Startpagina » Weight Management » De gemiddelde lengte van mensen na verloop van tijd

    De gemiddelde lengte van mensen na verloop van tijd

    De gemiddelde lengte is gerelateerd aan zowel voedselinname als de prevalentie van ziekte in de populatie. Archeologen kunnen fossielen gebruiken om de lengte te berekenen van personen die in het verleden hebben geleefd. Het meest bruikbare bot voor het schatten van de hoogte is het dijbeen, of dijbeen, dat een kwart van de lengte van een persoon uitmaakt en het langste bot in het menselijk lichaam is.
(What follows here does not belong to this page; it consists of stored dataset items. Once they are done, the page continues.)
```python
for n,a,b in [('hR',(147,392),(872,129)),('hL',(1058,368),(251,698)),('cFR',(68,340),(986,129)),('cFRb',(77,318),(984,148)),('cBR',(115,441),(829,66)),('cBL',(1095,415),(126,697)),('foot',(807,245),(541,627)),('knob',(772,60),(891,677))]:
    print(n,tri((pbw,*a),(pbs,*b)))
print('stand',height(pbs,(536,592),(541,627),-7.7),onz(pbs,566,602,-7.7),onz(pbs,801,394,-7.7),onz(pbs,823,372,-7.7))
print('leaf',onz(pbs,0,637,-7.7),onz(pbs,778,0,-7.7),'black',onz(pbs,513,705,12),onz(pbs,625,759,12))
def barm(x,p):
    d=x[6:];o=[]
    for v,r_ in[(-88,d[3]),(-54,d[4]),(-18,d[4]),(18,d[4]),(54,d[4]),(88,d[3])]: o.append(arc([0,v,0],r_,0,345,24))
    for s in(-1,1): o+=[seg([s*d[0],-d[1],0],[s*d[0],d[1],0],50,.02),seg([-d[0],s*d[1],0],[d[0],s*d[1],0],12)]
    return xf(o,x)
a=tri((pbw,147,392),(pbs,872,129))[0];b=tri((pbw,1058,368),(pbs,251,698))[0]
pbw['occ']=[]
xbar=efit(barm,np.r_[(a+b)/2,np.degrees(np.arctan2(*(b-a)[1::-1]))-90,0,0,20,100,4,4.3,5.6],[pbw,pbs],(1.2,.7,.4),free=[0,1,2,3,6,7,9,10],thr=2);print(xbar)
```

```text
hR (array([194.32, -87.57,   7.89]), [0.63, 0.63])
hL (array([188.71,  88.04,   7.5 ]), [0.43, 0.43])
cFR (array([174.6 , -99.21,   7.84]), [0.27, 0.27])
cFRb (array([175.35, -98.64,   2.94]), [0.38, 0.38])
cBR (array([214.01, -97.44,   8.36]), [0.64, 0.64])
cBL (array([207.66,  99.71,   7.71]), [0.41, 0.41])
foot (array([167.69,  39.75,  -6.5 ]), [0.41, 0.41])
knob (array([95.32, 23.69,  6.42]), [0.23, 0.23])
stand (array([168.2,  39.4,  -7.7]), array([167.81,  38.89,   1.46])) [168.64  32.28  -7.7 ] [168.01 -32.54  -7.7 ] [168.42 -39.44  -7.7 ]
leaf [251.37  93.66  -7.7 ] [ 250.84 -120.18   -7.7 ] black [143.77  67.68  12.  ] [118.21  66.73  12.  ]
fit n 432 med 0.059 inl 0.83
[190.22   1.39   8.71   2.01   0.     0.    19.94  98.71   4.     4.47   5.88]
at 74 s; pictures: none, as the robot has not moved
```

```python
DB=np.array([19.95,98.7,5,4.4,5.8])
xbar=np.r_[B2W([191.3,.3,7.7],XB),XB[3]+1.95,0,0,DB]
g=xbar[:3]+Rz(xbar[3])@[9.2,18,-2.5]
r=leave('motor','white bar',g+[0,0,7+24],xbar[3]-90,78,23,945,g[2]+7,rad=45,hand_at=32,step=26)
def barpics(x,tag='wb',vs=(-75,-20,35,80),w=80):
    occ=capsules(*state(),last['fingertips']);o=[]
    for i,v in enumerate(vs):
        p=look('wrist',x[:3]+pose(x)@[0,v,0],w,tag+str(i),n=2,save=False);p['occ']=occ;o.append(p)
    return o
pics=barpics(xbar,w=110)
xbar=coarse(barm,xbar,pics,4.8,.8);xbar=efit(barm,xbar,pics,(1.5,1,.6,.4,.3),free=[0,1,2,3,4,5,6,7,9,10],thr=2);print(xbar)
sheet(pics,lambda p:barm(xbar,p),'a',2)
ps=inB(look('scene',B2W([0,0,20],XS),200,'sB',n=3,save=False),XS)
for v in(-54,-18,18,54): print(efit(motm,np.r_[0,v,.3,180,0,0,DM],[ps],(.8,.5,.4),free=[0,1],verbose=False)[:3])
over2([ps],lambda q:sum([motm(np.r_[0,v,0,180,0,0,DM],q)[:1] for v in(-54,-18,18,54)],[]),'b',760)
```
In 2011 meet de gemiddelde Amerikaanse man 69,4 centimeter en de gemiddelde vrouw 63,8 centimeter.

    Een moeder meet de hoogte van haar zonen. (Afbeelding: Flying Colors Ltd / Photodisc / Getty Images)

    Vroege mensen

    Archeologen hebben fossiel bewijs gebruikt om informatie over de vroegste mensen samen te stellen. Homo Heidelbergensis leefde tussen 700.000 en 200.000 jaar geleden in Europa en Afrika; mannetjes stonden op een gemiddelde van 5 feet 9 inches, terwijl vrouwtjes korter waren, met een gemiddelde hoogte van 5 feet 2 inches. Homo floresiensis, bijgenaamd "de hobbit", leefde tussen 95.000 en 17.000 jaar geleden in Azië en was veel korter; bewijs van een vrouwelijk skelet suggereert een gemiddelde hoogte van iets meer dan 3 voet. Neanderthalers, het naaste familielid van de mens, leefden tussen 200.000 en 28.000 jaar geleden in Europa en Azië. Bewijs suggereert een gemiddelde hoogte van 5 voet 5 inch voor mannen en 5 voet 1 inch voor vrouwen. Wetenschappers geloven dat de korte, gedrongen lichamen van de Neanderthalers hen hielpen warm te blijven, waardoor ze de strenge ijstijden konden overleven.

    Middeleeuwen

    Misschien verrassend, suggereert onderzoek door een team van de Ohio State University dat mensen die in de Middeleeuwen leefden - tussen de negende en elfde eeuw - langer waren dan die in het begin van de 19e eeuw. Met behulp van skeleton bewijs uit Europa, vond het team dat de gemiddelde lengte daalde van 68,27 inch in de Middles Ages naar een dieptepunt van 65,75 centimeter in de jaren 1600 en 1700. Volgens teamleider Richard Steckel is de toegenomen hoogte in de Middeleeuwen het gevolg van warmere dan gemiddelde temperaturen in Europa gedurende deze periode, waardoor de groeiperiode met maximaal vier weken per jaar wordt verlengd en de voedselvoorziening wordt verbeterd. Mensen leefden ook wat we als zeer stationair zouden beschouwen, dus uitbraken van overdraagbare ziekten hadden niet de kans om zich over grote gebieden te verspreiden..

    18e en 19e eeuw

    De hoogte begon niet meer te stijgen tot de 18e en 19e eeuw, volgens Steckel. De redenen hiervoor blijven onduidelijk, maar het is waarschijnlijk dat de lagere temperaturen in Europa tussen de jaren 1300 en 1800, in combinatie met hogere handels- en bewegingsniveaus tussen plaatsen, in die periode hoog lagen. Europese emigranten naar Noord-Amerika genoten van een lage bevolkingsdichtheid, weinig ziekte-uitbraken en een verhoogd inkomen en tegen 1830 hadden hun nakomelingen een hoogtepunt bereikt in termen van lengte. De gemiddelde lengte van de Amerikanen daalde in de daaropvolgende 50 jaar echter ongeveer 2 inch, omdat toenemend transport en migratie de verspreiding van ziekten, zoals maar liefst hoest, roodvonk en cholera, vergemakkelijkten. Hoogten zouden niet opnieuw toenemen tot het einde van de 19e eeuw, toen de overheid waterzuivering uitvoerde en maatregelen introduceerde om afval en riolering aan te pakken.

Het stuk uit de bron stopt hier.